Home > Brando’s 1973 Oscars statement in support on Indigenous people’s
Brando’s 1973 Oscars statement in support on Indigenous people’s
by Open-Publishing - Monday 5 July 2004March 30, 1973
That Unfinished Oscar Speech
By MARLON BRANDO
BEVERLY HILLS, Calif. — For 200 years we have said to the Indian people 
who are fighting for their land, their life, their families and their 
right to be free: ’’Lay down your arms, my friends, and then we will 
remain together. Only if you lay down your arms, my friends, can we then 
talk of peace and come to an agreement which will be good for you.’’
When they laid down their arms, we murdered them. We lied to them. We 
cheated them out of their lands. We starved them into signing fraudulent 
agreements that we called treaties which we never kept. We turned them 
into beggars on a continent that gave life for as long as life can 
remember. And by any interpretation of history, however twisted, we did 
not do right. We were not lawful nor were we just in what we did. For 
them, we do not have to restore these people, we do not have to live up 
to some agreements, because it is given to us by virtue of our power to 
attack the rights of others, to take their property, to take their lives 
when they are trying to defend their land and liberty, and to make their 
virtues a crime and our own vices virtues.
But there is one thing which is beyond the reach of this perversity and 
that is the tremendous verdict of history. And history will surely judge 
us. But do we care? What kind of moral schizophrenia is it that allows 
us to shout at the top of our national voice for all the world to hear 
that we live up to our commitment when every page of history and when 
all the thirsty, starving, humiliating days and nights of the last 100 
years in the lives of the American Indian contradict that voice?
It would seem that the respect for principle and the love of one’s 
neighbor have become dysfunctional in this country of ours, and that all 
we have done, all that we have succeeded in accomplishing with our power 
is simply annihilating the hopes of the newborn countries in this world, 
as well as friends and enemies alike, that we’re not humane, and that we 
do not live up to our agreements.
Perhaps at this moment you are saying to yourself what the hell has all 
this got to do with the Academy Awards? Why is this woman standing up 
here, ruining our evening, invading our lives with things that don’t 
concern us, and that we don’t care about? Wasting our time and money and 
intruding in our homes.
I think the answer to those unspoken questions is that the motion 
picture community has been as responsible as any for degrading the 
Indian and making a mockery of his character, describing his as savage, 
hostile and evil. It’s hard enough for children to grow up in this 
world. When Indian children watch television, and they watch films, and 
when they see their race depicted as they are in films, their minds 
become injured in ways we can never know.

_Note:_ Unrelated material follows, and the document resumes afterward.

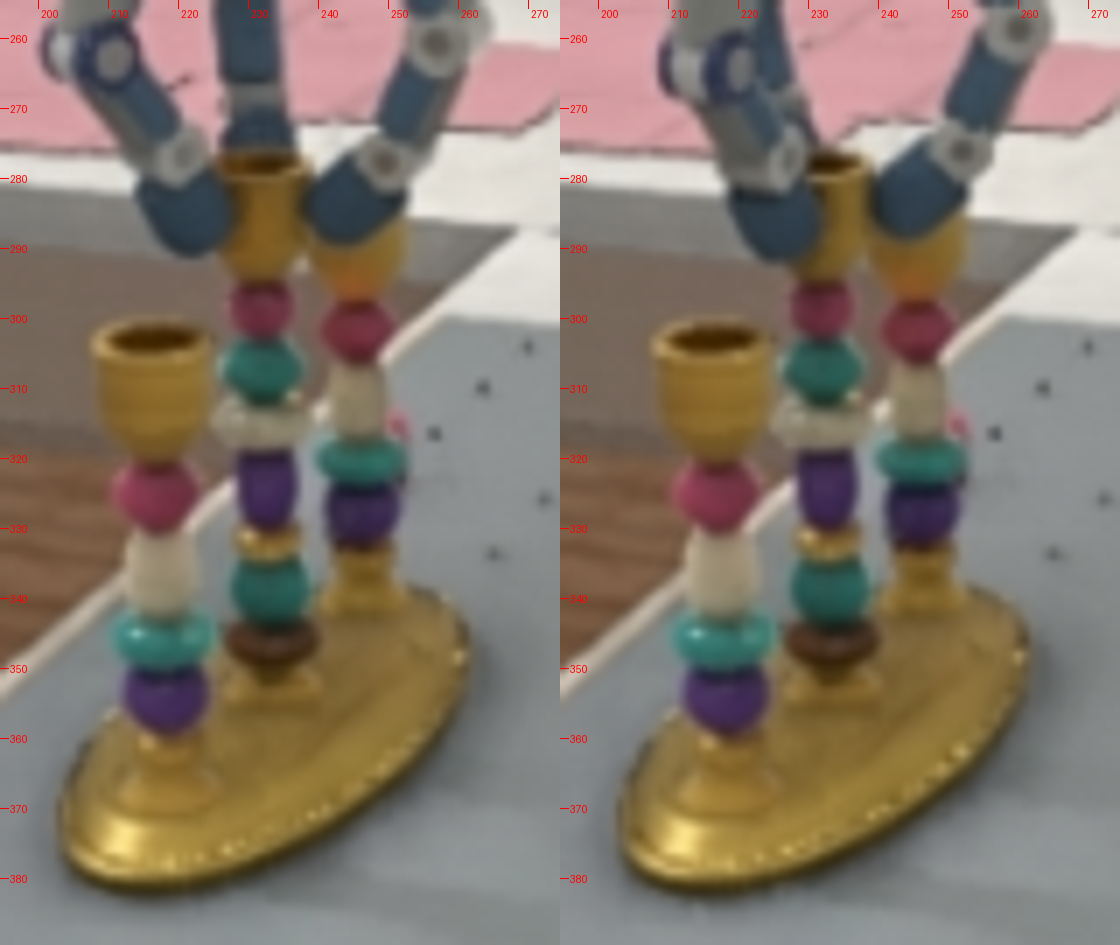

Recently there have been a few faltering steps to correct this 
situation, but too faltering and too few, so I, as a member in this 
profession, do not feel that I can as a citizen of the United States 
accept an award here tonight. I think awards in this country at this 
time are inappropriate to be received or given until the condition of 
the American Indian is drastically altered. If we are not our brother’s 
keeper, at least let us not be his executioner.

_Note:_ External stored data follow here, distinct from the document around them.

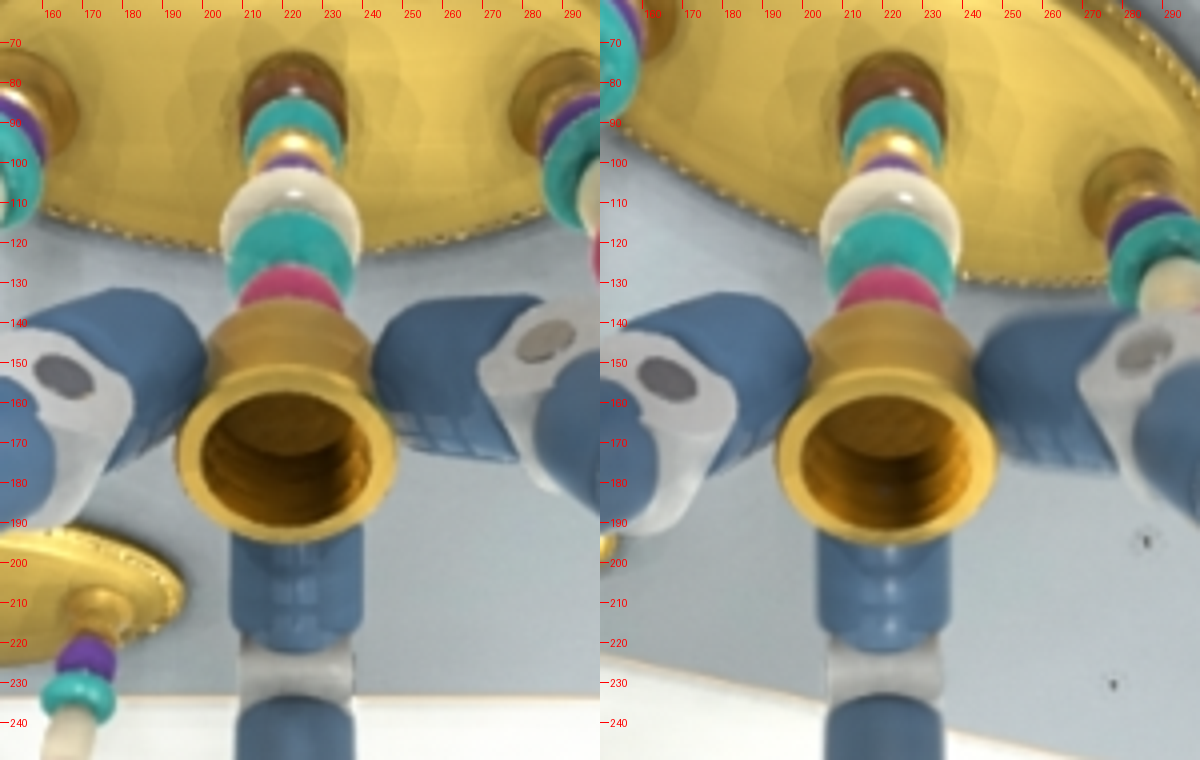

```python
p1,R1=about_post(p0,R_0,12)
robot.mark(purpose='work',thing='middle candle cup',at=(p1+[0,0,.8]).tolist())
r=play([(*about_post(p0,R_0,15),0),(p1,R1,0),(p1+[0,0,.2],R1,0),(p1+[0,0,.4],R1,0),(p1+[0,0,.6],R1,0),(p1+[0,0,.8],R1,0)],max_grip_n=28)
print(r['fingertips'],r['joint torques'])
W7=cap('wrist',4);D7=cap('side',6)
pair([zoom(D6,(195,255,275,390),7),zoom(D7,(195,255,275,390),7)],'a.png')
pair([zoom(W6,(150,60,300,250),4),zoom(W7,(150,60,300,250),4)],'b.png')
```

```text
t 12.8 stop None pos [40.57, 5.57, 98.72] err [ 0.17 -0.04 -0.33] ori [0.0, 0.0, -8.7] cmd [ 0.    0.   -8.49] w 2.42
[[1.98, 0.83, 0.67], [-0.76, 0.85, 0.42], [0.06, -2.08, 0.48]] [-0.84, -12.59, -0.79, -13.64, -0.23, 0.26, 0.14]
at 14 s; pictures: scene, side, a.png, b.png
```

I would have been here tonight to speak to you directly, but I felt that 
perhaps I could be of better use if I went to Wounded Knee to help 
forestall in whatever way I can the establishment of a peace which would 
be dishonorable as long as the rivers shall run and the grass shall grow.

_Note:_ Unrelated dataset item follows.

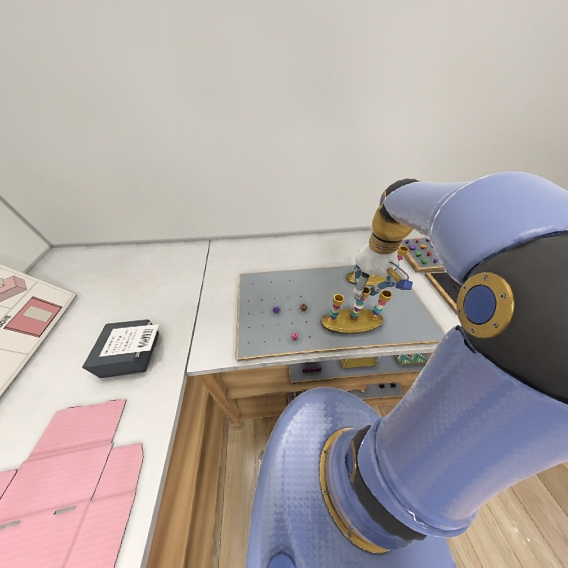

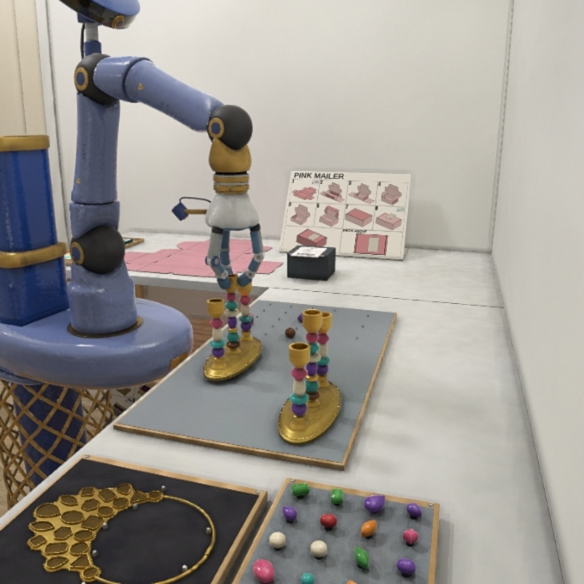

I would hope that those who are listening would not look upon this as a 
rude intrusion, but as an earnest effort to focus attention on an issue 
that might very well determine whether or not this country has the right 
to say from this point forward we believe in the inalienable rights of 
all people to remain free and independent on lands that have supported 
their life beyond living memory.
Thank you for your kindness and your courtesy to Miss Littlefeather. 
Thank you and good night.
This statement was written by Marlon Brando for delivery at the Academy 
Awards ceremony where Mr. Brando refused an Oscar. The speaker, who read 
only a part of it, was Shasheen Littlefeather.